Two new poll results this week from Nielsen and Essential Research have contributed to a continuation of the moderating trend of Labor’s post-budget poll lead, which sees the two-party preferred result in BludgerTrack come in at 52.6-47.4, down from 53.5-46.5 last week. The peak reading of 55.0-45.0 was recorded four weeks ago, a fortnight after the May 13 budget. The Coalition also has the lead on the primary vote for the first time in six weeks. Labor retains a reasonably comfortable majority on the seat projection, although the numbers once again illustrate how difficult the model considers the electoral terrain to be for Labor, as the present projection of 79 seats is four fewer than Labor managed with an almost identical two-party preferred vote when Kevin Rudd led it to victory in 2007.

There were some striking results in the state breakdowns in Nielsen this week, and BludgerTrack reflects this in having the swing in New South Wales moderate considerably, cutting their projected seat gain from 11 to seven, while in Victoria the gain is up from four to seven. Further shifts beneath the surface find Labor up a seat in Queensland, but down one in both Western Australia and South Australia. The Nielsen poll also furnishes us with a new set of leadership ratings, which after accounting for the model’s standardisation procedure are almost identical to last week’s results from Newspoll. The movements on last week are accordingly very minor.

Last week I offered a closer look at Palmer United’s polling trend, so this week I thought we’d home in on the Greens. After watching their vote fall from 11.8% at the 2010 election to 8.6% in 2013, polling has shown the party on a steady upward trend, with a short-lived spike occurring in April.
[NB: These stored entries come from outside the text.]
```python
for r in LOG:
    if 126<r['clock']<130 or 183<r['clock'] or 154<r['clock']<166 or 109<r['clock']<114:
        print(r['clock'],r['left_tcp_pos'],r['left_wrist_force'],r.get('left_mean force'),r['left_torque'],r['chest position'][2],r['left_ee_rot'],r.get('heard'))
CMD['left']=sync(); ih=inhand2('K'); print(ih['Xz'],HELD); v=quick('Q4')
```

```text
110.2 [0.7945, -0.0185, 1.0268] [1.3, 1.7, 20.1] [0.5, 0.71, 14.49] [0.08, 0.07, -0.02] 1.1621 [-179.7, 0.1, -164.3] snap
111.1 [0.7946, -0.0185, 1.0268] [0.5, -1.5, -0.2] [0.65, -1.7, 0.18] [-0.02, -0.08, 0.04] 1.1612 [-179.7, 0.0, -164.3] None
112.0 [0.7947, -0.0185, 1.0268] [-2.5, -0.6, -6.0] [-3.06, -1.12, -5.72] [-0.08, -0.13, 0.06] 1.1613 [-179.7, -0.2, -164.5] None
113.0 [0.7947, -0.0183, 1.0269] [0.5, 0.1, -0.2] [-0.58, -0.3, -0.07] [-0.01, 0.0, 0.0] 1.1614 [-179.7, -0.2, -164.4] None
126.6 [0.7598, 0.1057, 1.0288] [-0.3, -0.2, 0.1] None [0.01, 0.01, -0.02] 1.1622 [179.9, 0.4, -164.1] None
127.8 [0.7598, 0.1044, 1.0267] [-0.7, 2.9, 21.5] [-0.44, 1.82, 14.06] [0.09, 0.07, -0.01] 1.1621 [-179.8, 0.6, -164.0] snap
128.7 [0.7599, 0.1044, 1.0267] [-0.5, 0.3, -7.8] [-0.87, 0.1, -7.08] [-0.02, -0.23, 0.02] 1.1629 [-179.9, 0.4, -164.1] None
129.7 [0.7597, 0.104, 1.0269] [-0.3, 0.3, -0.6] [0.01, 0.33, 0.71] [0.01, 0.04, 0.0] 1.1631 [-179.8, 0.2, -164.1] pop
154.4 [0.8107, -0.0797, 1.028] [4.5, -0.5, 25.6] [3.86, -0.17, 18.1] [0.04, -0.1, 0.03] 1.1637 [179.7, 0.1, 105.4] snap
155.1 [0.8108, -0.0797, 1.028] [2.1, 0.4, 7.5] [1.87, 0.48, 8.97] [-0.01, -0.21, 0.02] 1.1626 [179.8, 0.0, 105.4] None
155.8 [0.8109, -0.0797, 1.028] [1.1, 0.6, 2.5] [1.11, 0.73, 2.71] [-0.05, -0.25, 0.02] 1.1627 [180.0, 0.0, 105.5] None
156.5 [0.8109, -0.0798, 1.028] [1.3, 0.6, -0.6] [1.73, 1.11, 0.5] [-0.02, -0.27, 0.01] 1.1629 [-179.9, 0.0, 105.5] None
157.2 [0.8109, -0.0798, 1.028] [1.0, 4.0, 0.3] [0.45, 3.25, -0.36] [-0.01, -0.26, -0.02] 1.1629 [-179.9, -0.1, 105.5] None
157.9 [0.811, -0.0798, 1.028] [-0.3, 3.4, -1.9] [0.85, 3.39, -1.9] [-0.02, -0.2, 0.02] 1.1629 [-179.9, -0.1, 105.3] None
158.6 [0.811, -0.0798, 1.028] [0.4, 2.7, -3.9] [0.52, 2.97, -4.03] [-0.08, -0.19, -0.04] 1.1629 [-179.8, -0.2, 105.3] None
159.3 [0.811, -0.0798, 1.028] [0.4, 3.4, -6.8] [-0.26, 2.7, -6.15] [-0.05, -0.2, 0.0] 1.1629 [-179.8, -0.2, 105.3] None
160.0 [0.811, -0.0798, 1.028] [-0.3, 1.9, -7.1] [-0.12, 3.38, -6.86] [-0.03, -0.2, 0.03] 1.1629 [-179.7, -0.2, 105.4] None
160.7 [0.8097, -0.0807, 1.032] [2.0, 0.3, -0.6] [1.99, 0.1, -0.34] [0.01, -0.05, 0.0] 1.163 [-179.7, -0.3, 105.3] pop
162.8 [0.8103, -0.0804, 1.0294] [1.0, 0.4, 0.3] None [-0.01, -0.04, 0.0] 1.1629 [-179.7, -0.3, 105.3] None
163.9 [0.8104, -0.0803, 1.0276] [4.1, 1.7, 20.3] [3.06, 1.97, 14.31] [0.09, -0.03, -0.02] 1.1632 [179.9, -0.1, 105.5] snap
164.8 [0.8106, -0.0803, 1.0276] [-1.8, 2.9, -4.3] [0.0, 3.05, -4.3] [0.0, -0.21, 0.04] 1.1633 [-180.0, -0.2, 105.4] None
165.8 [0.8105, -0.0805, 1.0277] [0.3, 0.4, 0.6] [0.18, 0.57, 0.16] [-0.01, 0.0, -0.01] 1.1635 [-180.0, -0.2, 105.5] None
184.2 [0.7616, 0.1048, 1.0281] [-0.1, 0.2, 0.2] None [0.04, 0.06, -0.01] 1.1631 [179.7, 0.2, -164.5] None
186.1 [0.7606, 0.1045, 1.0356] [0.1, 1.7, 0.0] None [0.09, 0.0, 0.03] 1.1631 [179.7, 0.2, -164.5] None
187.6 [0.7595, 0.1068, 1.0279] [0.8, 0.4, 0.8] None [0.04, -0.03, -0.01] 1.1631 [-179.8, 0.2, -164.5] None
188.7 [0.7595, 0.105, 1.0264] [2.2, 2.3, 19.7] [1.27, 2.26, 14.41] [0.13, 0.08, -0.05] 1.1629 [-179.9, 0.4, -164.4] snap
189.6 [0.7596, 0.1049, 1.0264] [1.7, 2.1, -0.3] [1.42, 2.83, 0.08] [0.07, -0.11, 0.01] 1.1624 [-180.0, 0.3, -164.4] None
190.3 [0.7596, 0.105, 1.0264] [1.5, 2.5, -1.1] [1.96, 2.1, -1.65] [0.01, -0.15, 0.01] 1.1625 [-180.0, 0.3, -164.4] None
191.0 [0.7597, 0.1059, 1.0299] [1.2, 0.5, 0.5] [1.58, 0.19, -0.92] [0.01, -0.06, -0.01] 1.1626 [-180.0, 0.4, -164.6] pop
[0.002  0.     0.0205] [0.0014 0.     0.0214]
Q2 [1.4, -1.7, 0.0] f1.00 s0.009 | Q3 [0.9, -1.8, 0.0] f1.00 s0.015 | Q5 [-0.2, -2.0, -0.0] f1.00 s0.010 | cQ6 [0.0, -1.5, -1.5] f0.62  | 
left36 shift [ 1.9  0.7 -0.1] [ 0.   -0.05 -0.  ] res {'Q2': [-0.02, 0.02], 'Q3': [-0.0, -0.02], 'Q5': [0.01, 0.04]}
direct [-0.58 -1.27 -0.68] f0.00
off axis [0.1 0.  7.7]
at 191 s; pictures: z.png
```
While this was partly driven by one outlier result from Nielsen, all of the other polling conducted at that time has them clustered around the high level of 12%. All of these results were conducted in the immediate aftermath of the Western Australian Senate election, at which the party’s vote was up from 9.5% to 15.6%. The party’s polling in Western Australia has remained strong, the present BludgerTrack reading of its primary vote being 15.8%. Coincidentally or otherwise, the downward trend that followed the WA election spike coincided exactly with the federal budget.

Author: William Bowe

William Bowe is a Perth-based election analyst and occasional teacher of political science. His blog, The Poll Bludger, has existed in one form or another since 2004, and is one of the most heavily trafficked websites on Australian politics.

1,028 comments on “BludgerTrack: 52.6-47.4 to Labor”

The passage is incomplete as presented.